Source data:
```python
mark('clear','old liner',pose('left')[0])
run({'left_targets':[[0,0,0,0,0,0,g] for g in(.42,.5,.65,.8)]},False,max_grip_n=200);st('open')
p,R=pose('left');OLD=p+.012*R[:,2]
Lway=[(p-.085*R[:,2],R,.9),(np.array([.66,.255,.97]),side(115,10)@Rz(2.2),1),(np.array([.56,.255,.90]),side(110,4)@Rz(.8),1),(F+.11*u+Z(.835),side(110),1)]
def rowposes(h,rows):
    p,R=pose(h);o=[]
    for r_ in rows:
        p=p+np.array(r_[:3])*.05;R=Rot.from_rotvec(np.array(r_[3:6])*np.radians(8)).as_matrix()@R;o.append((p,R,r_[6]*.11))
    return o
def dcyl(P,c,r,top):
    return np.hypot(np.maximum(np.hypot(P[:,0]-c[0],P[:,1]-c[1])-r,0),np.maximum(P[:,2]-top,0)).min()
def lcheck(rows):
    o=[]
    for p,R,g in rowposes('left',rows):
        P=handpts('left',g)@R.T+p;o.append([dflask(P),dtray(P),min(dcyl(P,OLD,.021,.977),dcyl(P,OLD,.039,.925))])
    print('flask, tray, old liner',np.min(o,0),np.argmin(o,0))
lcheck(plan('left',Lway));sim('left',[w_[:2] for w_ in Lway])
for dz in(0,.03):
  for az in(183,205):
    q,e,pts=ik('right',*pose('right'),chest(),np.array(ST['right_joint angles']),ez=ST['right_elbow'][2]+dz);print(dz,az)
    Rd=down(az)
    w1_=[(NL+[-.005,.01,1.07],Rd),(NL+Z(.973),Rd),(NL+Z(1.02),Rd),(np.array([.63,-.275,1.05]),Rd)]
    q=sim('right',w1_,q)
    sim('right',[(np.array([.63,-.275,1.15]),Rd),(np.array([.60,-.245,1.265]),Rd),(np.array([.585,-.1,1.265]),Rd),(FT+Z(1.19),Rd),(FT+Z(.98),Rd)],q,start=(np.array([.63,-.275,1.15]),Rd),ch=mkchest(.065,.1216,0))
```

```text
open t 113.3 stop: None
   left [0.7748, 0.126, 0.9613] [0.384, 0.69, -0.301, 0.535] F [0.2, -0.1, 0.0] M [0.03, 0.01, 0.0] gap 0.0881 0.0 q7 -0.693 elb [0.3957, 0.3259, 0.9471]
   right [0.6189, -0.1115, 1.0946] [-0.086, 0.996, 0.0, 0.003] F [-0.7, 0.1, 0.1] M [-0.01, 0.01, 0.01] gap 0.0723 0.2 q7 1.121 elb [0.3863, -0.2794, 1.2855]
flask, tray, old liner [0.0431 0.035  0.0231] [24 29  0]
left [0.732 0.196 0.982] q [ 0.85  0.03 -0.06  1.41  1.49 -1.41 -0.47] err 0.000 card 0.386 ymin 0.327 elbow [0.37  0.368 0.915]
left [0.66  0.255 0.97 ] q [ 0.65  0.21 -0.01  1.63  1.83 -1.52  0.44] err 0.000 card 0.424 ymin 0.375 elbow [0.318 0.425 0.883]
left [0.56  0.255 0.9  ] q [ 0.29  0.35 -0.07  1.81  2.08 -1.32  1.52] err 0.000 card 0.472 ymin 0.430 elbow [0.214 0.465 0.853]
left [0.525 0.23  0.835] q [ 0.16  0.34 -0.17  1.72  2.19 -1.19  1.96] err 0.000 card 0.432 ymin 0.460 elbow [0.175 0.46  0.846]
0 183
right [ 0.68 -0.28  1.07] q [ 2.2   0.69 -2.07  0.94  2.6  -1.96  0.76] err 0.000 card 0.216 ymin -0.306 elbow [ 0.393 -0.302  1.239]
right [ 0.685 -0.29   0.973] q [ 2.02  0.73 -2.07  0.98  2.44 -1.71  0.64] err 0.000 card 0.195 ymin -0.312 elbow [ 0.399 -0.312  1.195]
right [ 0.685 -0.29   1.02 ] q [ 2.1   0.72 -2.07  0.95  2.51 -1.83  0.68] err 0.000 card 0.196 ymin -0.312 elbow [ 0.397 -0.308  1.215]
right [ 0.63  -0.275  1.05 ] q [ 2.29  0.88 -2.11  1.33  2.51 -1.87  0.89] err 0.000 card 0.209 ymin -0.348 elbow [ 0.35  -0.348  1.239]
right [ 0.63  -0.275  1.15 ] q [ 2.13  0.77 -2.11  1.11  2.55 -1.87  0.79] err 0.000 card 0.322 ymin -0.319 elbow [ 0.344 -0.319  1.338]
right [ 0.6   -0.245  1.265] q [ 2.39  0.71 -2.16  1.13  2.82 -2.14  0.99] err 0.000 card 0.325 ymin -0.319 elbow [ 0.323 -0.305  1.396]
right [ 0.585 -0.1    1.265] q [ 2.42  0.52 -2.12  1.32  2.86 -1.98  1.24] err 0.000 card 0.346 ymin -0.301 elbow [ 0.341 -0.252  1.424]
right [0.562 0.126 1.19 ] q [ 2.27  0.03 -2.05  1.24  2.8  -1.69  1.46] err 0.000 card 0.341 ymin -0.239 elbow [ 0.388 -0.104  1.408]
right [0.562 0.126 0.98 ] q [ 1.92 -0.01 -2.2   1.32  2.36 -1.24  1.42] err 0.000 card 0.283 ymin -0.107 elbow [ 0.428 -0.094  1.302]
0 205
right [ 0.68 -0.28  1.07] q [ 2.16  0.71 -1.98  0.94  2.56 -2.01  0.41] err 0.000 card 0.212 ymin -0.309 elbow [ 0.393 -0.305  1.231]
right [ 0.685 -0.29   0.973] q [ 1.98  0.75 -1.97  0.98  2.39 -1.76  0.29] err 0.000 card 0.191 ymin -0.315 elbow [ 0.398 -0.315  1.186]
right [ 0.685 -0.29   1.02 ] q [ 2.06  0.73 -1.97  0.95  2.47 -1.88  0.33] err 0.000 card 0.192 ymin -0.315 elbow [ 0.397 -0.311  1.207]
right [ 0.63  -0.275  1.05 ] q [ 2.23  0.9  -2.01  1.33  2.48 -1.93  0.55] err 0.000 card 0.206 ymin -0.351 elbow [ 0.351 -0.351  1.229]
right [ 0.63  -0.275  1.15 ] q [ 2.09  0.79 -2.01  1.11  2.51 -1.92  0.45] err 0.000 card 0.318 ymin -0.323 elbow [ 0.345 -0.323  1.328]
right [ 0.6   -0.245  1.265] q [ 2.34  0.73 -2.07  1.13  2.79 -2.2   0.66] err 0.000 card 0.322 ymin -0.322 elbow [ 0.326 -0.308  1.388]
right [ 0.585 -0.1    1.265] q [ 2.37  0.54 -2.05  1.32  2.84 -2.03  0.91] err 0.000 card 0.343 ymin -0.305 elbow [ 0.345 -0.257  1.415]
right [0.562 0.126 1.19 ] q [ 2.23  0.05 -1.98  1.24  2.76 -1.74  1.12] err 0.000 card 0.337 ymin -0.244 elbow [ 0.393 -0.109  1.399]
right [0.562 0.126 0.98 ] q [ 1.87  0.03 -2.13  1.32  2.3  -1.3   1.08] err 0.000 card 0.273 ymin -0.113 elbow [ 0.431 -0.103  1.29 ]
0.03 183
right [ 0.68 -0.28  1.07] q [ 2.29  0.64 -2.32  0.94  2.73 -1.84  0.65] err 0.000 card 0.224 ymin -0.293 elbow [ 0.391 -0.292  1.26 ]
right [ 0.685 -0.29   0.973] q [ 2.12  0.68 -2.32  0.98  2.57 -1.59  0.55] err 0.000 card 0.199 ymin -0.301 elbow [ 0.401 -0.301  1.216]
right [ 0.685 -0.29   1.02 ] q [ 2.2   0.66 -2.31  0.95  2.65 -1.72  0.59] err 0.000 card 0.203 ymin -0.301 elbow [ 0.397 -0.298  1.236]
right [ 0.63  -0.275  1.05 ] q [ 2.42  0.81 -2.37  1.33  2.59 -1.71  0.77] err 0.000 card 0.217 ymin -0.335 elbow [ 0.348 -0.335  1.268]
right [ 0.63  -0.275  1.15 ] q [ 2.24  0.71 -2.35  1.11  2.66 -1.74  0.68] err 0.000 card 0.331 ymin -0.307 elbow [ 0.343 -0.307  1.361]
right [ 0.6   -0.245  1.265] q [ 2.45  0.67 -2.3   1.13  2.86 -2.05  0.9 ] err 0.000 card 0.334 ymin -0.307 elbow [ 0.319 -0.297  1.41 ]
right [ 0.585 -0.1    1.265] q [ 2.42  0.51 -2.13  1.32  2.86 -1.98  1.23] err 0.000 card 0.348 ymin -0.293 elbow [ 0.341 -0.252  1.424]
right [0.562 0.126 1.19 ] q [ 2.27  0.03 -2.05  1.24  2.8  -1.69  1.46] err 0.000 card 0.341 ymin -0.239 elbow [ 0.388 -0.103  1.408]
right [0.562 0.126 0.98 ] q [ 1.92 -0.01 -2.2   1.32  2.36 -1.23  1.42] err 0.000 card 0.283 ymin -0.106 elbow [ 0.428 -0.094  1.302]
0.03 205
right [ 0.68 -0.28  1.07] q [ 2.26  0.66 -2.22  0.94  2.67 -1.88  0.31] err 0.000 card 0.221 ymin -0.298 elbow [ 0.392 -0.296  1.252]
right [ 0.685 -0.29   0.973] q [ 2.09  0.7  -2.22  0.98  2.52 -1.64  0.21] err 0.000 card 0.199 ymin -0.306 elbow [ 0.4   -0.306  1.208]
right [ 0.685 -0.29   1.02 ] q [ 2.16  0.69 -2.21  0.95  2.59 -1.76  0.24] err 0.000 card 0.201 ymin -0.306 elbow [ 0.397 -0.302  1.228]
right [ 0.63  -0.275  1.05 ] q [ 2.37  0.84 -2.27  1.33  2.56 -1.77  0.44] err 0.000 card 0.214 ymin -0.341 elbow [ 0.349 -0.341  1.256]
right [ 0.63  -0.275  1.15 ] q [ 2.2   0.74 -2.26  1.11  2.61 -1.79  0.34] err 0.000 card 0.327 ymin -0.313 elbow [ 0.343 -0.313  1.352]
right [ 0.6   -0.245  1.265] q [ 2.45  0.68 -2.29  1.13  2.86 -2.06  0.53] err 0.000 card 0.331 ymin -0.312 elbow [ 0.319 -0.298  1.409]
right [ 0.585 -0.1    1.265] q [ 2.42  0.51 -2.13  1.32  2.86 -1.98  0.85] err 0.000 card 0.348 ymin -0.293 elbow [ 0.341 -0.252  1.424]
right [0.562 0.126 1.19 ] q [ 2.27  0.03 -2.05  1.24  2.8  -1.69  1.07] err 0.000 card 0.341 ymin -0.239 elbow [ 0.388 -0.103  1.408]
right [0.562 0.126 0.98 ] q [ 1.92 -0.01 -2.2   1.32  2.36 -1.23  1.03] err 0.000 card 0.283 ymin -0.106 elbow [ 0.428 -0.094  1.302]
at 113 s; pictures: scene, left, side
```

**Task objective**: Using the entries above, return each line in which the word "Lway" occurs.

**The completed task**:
Lway=[(p-.085*R[:,2],R,.9),(np.array([.66,.255,.97]),side(115,10)@Rz(2.2),1),(np.array([.56,.255,.90]),side(110,4)@Rz(.8),1),(F+.11*u+Z(.835),side(110),1)]
lcheck(plan('left',Lway));sim('left',[w_[:2] for w_ in Lway])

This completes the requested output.